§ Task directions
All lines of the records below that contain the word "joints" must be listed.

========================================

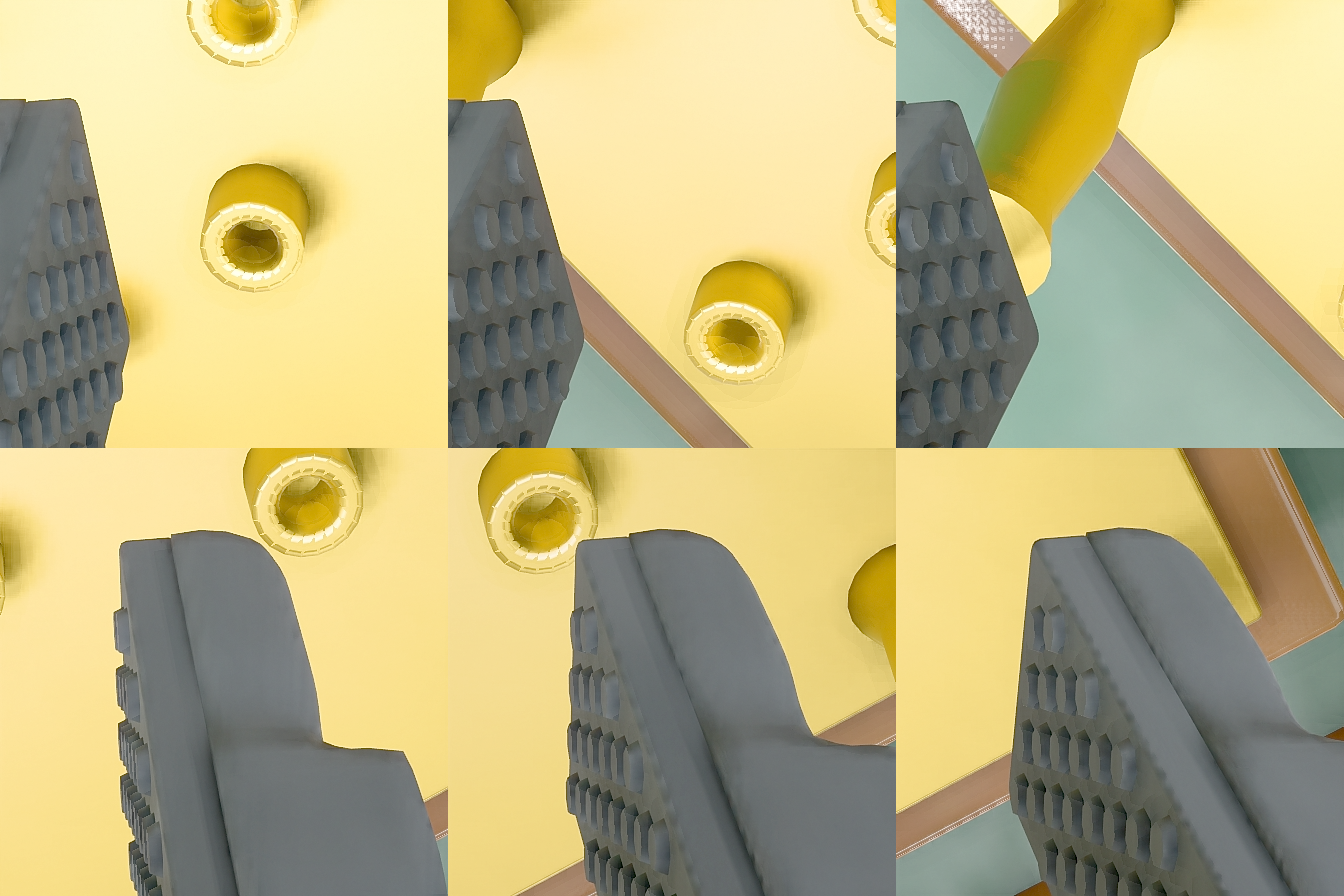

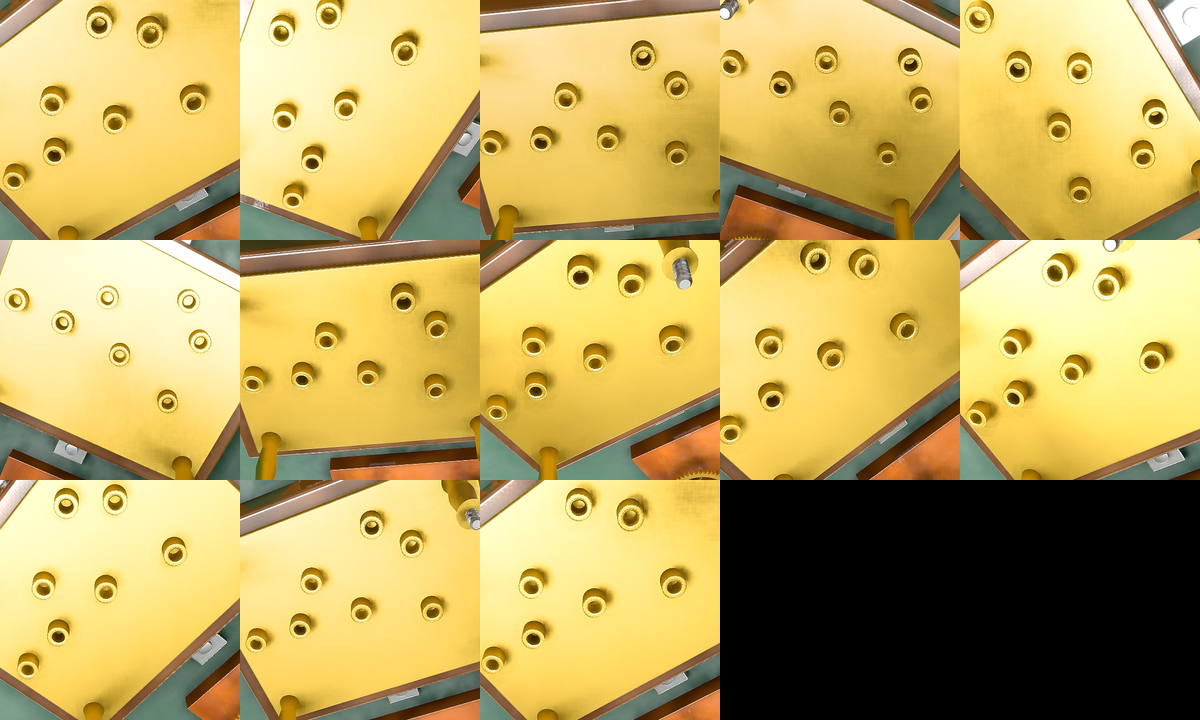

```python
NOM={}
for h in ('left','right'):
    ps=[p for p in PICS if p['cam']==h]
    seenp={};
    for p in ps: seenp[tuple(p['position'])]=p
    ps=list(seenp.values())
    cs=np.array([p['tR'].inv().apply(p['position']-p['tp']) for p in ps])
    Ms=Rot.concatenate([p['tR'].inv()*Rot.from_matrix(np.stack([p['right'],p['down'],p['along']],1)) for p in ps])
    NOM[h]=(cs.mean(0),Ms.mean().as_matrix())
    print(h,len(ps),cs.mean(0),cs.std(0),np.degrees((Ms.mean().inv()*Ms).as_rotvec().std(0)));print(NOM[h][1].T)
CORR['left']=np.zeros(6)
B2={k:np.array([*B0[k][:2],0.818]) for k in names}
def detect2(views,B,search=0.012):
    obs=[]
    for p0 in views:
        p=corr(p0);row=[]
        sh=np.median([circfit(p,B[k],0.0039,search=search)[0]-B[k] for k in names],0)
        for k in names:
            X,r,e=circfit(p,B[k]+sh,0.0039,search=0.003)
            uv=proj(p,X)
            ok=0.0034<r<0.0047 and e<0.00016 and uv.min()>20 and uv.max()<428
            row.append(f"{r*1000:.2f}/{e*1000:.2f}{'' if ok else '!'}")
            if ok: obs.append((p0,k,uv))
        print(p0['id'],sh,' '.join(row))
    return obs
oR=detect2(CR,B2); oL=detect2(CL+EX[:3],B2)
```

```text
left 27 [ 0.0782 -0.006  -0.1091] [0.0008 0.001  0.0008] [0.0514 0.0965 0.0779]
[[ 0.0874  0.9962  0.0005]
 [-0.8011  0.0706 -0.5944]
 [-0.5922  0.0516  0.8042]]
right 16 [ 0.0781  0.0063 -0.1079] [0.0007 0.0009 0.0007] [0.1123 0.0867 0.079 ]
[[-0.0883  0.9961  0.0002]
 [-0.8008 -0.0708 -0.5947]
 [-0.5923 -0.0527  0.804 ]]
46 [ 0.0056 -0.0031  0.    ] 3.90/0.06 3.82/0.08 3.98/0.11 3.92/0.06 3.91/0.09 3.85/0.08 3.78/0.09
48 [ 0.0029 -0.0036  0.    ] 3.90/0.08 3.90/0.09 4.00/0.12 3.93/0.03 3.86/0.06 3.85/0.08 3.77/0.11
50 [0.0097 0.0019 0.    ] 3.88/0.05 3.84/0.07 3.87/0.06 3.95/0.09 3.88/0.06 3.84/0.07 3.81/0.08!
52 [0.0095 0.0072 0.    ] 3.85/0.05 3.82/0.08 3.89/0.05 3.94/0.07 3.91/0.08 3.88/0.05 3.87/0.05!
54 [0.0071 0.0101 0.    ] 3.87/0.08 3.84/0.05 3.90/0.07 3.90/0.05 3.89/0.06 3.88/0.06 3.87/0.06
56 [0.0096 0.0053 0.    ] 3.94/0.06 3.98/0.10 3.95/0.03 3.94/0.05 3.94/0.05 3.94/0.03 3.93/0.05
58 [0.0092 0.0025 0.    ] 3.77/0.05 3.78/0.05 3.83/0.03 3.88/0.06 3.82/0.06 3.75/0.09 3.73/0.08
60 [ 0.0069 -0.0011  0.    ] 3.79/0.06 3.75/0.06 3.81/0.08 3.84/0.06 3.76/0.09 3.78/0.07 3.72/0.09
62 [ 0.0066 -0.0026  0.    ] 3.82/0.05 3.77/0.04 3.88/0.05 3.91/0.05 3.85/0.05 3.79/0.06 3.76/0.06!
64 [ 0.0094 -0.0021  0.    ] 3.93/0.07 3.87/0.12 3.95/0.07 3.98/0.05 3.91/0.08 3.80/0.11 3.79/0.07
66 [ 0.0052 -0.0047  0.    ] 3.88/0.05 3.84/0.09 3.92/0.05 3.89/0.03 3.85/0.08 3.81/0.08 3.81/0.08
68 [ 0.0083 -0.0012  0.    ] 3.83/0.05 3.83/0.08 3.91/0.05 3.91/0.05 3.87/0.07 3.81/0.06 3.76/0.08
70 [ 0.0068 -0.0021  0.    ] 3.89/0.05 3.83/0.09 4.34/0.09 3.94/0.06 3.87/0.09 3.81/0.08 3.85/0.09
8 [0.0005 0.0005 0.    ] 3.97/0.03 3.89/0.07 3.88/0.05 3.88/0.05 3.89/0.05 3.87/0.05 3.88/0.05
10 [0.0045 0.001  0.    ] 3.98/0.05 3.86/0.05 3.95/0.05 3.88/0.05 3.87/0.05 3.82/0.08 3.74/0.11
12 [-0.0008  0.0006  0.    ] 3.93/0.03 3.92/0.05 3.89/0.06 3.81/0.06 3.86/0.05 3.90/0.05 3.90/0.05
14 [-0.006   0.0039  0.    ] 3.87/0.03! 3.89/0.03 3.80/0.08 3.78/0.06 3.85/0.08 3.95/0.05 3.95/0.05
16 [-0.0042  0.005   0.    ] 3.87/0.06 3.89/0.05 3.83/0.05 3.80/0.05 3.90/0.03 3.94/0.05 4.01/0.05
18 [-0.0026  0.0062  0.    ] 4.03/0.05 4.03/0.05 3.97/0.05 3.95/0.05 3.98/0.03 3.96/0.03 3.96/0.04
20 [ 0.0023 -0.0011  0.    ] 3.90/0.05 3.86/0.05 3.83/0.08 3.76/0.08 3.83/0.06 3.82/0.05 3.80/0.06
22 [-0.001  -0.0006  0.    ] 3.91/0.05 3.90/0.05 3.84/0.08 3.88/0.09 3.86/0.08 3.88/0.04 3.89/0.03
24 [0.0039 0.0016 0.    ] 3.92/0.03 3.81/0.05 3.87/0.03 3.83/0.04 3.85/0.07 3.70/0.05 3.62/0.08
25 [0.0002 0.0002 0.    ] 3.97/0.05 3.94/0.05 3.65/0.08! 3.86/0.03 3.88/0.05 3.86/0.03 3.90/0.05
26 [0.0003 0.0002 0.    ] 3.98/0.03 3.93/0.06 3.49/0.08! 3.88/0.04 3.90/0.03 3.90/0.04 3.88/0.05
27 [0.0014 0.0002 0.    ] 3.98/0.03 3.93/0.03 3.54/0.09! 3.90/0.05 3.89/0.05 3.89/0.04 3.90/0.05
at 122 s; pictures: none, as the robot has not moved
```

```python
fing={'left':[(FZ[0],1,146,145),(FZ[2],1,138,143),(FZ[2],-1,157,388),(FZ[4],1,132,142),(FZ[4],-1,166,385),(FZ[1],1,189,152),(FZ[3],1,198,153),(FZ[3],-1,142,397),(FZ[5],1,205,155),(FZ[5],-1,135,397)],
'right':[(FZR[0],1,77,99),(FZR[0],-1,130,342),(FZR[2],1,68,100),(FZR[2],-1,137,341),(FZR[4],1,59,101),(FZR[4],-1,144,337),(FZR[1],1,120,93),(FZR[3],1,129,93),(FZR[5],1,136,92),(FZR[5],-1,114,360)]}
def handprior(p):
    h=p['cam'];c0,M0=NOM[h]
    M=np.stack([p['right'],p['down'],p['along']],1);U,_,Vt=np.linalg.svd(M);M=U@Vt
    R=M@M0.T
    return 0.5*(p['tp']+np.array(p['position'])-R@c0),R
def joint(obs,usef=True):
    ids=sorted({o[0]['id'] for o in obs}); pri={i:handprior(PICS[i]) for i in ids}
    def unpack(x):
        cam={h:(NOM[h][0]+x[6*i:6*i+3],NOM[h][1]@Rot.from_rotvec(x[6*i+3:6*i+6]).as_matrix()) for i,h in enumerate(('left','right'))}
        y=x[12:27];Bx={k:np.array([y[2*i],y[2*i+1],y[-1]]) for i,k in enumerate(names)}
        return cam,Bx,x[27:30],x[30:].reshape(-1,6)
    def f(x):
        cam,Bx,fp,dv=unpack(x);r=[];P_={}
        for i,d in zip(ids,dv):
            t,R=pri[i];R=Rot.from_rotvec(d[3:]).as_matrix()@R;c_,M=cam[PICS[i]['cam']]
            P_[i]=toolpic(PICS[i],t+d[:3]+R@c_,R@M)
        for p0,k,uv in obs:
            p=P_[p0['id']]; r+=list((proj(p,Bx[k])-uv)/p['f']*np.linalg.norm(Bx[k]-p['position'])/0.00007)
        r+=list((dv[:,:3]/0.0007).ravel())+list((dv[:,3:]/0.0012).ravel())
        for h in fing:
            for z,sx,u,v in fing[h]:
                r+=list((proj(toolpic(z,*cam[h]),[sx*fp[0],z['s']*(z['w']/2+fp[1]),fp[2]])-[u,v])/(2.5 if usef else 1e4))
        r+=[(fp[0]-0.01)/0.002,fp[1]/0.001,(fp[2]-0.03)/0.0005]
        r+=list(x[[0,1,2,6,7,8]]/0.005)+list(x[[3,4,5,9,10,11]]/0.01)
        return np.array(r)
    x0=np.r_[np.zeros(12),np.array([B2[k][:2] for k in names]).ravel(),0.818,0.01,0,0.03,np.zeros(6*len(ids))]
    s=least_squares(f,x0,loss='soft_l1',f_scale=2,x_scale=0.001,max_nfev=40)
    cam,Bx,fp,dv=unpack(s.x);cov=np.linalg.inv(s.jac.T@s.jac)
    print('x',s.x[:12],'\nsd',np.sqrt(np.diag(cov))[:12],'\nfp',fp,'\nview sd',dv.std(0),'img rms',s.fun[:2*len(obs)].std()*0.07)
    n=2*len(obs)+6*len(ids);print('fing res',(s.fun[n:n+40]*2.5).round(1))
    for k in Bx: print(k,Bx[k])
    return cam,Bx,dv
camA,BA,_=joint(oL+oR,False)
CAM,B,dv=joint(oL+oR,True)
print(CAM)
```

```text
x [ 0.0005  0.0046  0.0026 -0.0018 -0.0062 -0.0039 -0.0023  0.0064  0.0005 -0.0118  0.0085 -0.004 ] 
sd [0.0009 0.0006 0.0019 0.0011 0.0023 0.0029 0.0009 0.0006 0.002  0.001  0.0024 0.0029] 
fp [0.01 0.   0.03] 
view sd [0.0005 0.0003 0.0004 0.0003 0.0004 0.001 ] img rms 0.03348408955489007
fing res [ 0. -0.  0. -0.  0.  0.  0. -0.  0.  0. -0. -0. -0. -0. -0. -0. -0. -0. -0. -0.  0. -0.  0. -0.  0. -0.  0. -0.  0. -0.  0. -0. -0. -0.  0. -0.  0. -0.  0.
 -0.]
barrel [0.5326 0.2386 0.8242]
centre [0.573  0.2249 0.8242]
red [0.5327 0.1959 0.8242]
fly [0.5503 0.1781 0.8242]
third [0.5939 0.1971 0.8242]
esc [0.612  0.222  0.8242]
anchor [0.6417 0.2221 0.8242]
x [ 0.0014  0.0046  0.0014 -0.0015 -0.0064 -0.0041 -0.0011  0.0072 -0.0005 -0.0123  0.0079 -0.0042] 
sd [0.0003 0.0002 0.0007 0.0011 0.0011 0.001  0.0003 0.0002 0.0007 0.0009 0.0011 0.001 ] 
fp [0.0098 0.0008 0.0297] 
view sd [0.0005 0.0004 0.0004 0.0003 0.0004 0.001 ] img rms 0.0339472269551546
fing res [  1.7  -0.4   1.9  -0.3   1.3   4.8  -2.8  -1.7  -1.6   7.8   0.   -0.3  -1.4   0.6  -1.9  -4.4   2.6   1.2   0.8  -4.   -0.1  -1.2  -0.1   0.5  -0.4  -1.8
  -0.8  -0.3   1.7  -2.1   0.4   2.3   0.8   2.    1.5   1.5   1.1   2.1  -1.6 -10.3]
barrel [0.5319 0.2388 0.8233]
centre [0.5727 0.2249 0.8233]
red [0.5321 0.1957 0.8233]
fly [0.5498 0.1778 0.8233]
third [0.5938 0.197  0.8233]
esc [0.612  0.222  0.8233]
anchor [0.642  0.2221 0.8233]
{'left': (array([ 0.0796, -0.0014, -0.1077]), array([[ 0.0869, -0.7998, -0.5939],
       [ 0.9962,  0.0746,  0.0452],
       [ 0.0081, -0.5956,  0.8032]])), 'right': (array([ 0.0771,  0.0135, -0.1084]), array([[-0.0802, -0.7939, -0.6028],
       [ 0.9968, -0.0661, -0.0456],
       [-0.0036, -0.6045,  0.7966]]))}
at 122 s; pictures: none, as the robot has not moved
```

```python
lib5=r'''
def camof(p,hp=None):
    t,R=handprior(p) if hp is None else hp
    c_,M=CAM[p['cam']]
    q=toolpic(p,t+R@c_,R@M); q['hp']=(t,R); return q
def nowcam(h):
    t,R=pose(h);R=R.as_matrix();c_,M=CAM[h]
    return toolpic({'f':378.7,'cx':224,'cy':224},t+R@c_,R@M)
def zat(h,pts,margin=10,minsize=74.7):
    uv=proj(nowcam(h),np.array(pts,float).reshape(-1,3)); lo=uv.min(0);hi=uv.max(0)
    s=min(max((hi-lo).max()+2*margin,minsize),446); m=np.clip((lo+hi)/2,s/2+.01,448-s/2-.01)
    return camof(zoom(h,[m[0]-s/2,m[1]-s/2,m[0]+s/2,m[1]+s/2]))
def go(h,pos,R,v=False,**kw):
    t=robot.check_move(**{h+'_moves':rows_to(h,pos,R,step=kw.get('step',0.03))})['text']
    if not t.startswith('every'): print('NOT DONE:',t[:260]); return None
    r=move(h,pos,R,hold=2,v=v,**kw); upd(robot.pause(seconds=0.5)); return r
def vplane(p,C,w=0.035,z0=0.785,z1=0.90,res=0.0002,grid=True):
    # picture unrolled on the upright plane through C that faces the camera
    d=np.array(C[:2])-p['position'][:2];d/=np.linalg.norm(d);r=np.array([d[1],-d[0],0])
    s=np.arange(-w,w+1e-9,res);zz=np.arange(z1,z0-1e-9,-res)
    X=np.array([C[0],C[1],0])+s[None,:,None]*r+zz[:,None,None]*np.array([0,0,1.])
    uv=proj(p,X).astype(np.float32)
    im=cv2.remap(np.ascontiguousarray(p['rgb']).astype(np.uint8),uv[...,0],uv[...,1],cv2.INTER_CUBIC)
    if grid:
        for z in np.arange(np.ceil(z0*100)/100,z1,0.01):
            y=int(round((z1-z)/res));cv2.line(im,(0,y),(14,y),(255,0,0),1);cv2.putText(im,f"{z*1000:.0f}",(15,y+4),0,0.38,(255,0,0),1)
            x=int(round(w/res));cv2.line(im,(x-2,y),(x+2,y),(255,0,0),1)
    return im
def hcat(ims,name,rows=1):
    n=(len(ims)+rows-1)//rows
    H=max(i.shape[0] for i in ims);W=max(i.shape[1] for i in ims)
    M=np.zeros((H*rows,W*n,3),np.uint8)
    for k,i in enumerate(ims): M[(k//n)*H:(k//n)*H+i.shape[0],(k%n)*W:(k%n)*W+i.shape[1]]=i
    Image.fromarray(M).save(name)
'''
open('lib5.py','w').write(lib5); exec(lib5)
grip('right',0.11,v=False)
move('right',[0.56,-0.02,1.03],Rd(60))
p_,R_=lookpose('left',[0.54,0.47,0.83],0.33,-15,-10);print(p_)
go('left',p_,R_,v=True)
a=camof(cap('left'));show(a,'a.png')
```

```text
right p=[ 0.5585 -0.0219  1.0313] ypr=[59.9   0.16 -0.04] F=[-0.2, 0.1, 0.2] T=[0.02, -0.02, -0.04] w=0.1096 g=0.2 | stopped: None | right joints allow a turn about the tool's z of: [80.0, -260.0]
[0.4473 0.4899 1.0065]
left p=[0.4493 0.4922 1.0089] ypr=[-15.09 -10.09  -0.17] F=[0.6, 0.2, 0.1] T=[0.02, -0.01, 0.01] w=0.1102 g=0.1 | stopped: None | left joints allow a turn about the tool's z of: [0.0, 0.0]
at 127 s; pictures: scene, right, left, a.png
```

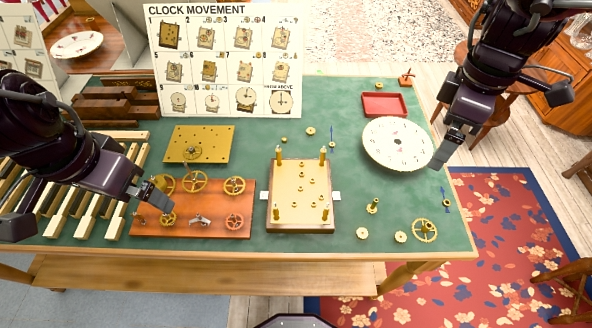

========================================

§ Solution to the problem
right p=[ 0.5585 -0.0219  1.0313] ypr=[59.9   0.16 -0.04] F=[-0.2, 0.1, 0.2] T=[0.02, -0.02, -0.04] w=0.1096 g=0.2 | stopped: None | right joints allow a turn about the tool's z of: [80.0, -260.0]
left p=[0.4493 0.4922 1.0089] ypr=[-15.09 -10.09  -0.17] F=[0.6, 0.2, 0.1] T=[0.02, -0.01, 0.01] w=0.1102 g=0.1 | stopped: None | left joints allow a turn about the tool's z of: [0.0, 0.0]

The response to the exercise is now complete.